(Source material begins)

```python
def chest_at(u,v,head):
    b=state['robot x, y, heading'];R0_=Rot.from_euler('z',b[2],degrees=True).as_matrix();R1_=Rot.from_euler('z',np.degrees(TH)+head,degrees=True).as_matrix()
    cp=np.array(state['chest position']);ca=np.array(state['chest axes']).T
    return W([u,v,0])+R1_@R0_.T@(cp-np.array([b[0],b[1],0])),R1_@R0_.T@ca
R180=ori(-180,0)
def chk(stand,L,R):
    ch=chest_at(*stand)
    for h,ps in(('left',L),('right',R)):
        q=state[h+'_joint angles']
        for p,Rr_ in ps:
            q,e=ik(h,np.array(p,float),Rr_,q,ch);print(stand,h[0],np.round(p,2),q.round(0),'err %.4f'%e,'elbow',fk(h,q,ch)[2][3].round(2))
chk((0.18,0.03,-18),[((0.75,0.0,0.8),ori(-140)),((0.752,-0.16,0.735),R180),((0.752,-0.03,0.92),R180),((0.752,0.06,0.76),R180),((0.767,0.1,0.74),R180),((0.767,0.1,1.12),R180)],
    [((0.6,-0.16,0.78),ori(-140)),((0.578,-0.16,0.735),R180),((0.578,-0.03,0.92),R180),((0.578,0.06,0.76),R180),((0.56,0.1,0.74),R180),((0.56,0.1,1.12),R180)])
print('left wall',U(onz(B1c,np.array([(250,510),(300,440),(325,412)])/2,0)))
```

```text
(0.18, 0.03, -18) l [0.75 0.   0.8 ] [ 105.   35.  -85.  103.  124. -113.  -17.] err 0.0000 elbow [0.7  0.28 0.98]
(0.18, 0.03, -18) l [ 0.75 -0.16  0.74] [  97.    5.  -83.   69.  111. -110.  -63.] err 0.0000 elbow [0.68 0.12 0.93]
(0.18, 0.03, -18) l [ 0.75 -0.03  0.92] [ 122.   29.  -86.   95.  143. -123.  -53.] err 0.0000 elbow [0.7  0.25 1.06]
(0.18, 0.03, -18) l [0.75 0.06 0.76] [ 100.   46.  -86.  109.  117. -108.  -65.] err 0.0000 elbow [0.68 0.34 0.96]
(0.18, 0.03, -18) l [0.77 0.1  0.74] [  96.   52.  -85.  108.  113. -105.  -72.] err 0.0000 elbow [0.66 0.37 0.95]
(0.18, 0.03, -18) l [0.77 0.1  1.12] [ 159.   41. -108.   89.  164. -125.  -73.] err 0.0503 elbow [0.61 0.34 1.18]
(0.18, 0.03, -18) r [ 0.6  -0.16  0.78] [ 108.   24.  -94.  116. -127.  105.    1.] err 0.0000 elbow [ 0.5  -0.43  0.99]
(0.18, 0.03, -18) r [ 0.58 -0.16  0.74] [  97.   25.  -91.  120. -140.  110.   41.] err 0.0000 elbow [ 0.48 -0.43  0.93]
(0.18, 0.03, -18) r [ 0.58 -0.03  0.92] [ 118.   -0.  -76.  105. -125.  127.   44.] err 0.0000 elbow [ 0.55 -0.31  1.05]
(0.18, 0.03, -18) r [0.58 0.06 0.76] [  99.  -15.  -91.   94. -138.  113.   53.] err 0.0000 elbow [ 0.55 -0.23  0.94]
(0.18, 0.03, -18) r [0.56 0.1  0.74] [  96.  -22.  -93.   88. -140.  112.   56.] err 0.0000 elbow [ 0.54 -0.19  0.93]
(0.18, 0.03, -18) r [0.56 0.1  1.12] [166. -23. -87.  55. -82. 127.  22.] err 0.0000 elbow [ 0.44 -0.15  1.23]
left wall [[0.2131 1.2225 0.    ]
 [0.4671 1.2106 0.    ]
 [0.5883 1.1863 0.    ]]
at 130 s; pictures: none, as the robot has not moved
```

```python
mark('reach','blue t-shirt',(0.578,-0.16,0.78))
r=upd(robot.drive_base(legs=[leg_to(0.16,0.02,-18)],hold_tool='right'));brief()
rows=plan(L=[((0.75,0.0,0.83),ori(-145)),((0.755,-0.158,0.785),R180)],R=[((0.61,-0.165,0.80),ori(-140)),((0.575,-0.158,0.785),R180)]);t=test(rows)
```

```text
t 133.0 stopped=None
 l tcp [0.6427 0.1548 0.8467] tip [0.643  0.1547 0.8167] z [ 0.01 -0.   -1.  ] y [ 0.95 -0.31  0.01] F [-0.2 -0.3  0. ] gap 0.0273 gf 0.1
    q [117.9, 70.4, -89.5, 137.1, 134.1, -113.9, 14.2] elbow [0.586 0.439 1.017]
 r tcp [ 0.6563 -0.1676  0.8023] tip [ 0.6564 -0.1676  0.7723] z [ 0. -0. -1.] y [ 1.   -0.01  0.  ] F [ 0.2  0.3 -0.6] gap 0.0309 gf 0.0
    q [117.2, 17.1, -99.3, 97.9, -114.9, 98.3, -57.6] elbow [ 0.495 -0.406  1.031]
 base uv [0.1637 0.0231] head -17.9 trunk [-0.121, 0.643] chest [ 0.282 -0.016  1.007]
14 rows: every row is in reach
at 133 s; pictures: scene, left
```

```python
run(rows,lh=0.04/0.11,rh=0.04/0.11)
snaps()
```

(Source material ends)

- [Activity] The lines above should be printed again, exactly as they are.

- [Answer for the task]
```python
def chest_at(u,v,head):
    b=state['robot x, y, heading'];R0_=Rot.from_euler('z',b[2],degrees=True).as_matrix();R1_=Rot.from_euler('z',np.degrees(TH)+head,degrees=True).as_matrix()
    cp=np.array(state['chest position']);ca=np.array(state['chest axes']).T
    return W([u,v,0])+R1_@R0_.T@(cp-np.array([b[0],b[1],0])),R1_@R0_.T@ca
R180=ori(-180,0)
def chk(stand,L,R):
    ch=chest_at(*stand)
    for h,ps in(('left',L),('right',R)):
        q=state[h+'_joint angles']
        for p,Rr_ in ps:
            q,e=ik(h,np.array(p,float),Rr_,q,ch);print(stand,h[0],np.round(p,2),q.round(0),'err %.4f'%e,'elbow',fk(h,q,ch)[2][3].round(2))
chk((0.18,0.03,-18),[((0.75,0.0,0.8),ori(-140)),((0.752,-0.16,0.735),R180),((0.752,-0.03,0.92),R180),((0.752,0.06,0.76),R180),((0.767,0.1,0.74),R180),((0.767,0.1,1.12),R180)],
    [((0.6,-0.16,0.78),ori(-140)),((0.578,-0.16,0.735),R180),((0.578,-0.03,0.92),R180),((0.578,0.06,0.76),R180),((0.56,0.1,0.74),R180),((0.56,0.1,1.12),R180)])
print('left wall',U(onz(B1c,np.array([(250,510),(300,440),(325,412)])/2,0)))
```

```text
(0.18, 0.03, -18) l [0.75 0.   0.8 ] [ 105.   35.  -85.  103.  124. -113.  -17.] err 0.0000 elbow [0.7  0.28 0.98]
(0.18, 0.03, -18) l [ 0.75 -0.16  0.74] [  97.    5.  -83.   69.  111. -110.  -63.] err 0.0000 elbow [0.68 0.12 0.93]
(0.18, 0.03, -18) l [ 0.75 -0.03  0.92] [ 122.   29.  -86.   95.  143. -123.  -53.] err 0.0000 elbow [0.7  0.25 1.06]
(0.18, 0.03, -18) l [0.75 0.06 0.76] [ 100.   46.  -86.  109.  117. -108.  -65.] err 0.0000 elbow [0.68 0.34 0.96]
(0.18, 0.03, -18) l [0.77 0.1  0.74] [  96.   52.  -85.  108.  113. -105.  -72.] err 0.0000 elbow [0.66 0.37 0.95]
(0.18, 0.03, -18) l [0.77 0.1  1.12] [ 159.   41. -108.   89.  164. -125.  -73.] err 0.0503 elbow [0.61 0.34 1.18]
(0.18, 0.03, -18) r [ 0.6  -0.16  0.78] [ 108.   24.  -94.  116. -127.  105.    1.] err 0.0000 elbow [ 0.5  -0.43  0.99]
(0.18, 0.03, -18) r [ 0.58 -0.16  0.74] [  97.   25.  -91.  120. -140.  110.   41.] err 0.0000 elbow [ 0.48 -0.43  0.93]
(0.18, 0.03, -18) r [ 0.58 -0.03  0.92] [ 118.   -0.  -76.  105. -125.  127.   44.] err 0.0000 elbow [ 0.55 -0.31  1.05]
(0.18, 0.03, -18) r [0.58 0.06 0.76] [  99.  -15.  -91.   94. -138.  113.   53.] err 0.0000 elbow [ 0.55 -0.23  0.94]
(0.18, 0.03, -18) r [0.56 0.1  0.74] [  96.  -22.  -93.   88. -140.  112.   56.] err 0.0000 elbow [ 0.54 -0.19  0.93]
(0.18, 0.03, -18) r [0.56 0.1  1.12] [166. -23. -87.  55. -82. 127.  22.] err 0.0000 elbow [ 0.44 -0.15  1.23]
left wall [[0.2131 1.2225 0.    ]
 [0.4671 1.2106 0.    ]
 [0.5883 1.1863 0.    ]]
at 130 s; pictures: none, as the robot has not moved
```

```python
mark('reach','blue t-shirt',(0.578,-0.16,0.78))
r=upd(robot.drive_base(legs=[leg_to(0.16,0.02,-18)],hold_tool='right'));brief()
rows=plan(L=[((0.75,0.0,0.83),ori(-145)),((0.755,-0.158,0.785),R180)],R=[((0.61,-0.165,0.80),ori(-140)),((0.575,-0.158,0.785),R180)]);t=test(rows)
```

```text
t 133.0 stopped=None
 l tcp [0.6427 0.1548 0.8467] tip [0.643  0.1547 0.8167] z [ 0.01 -0.   -1.  ] y [ 0.95 -0.31  0.01] F [-0.2 -0.3  0. ] gap 0.0273 gf 0.1
    q [117.9, 70.4, -89.5, 137.1, 134.1, -113.9, 14.2] elbow [0.586 0.439 1.017]
 r tcp [ 0.6563 -0.1676  0.8023] tip [ 0.6564 -0.1676  0.7723] z [ 0. -0. -1.] y [ 1.   -0.01  0.  ] F [ 0.2  0.3 -0.6] gap 0.0309 gf 0.0
    q [117.2, 17.1, -99.3, 97.9, -114.9, 98.3, -57.6] elbow [ 0.495 -0.406  1.031]
 base uv [0.1637 0.0231] head -17.9 trunk [-0.121, 0.643] chest [ 0.282 -0.016  1.007]
14 rows: every row is in reach
at 133 s; pictures: scene, left
```

```python
run(rows,lh=0.04/0.11,rh=0.04/0.11)
snaps()
```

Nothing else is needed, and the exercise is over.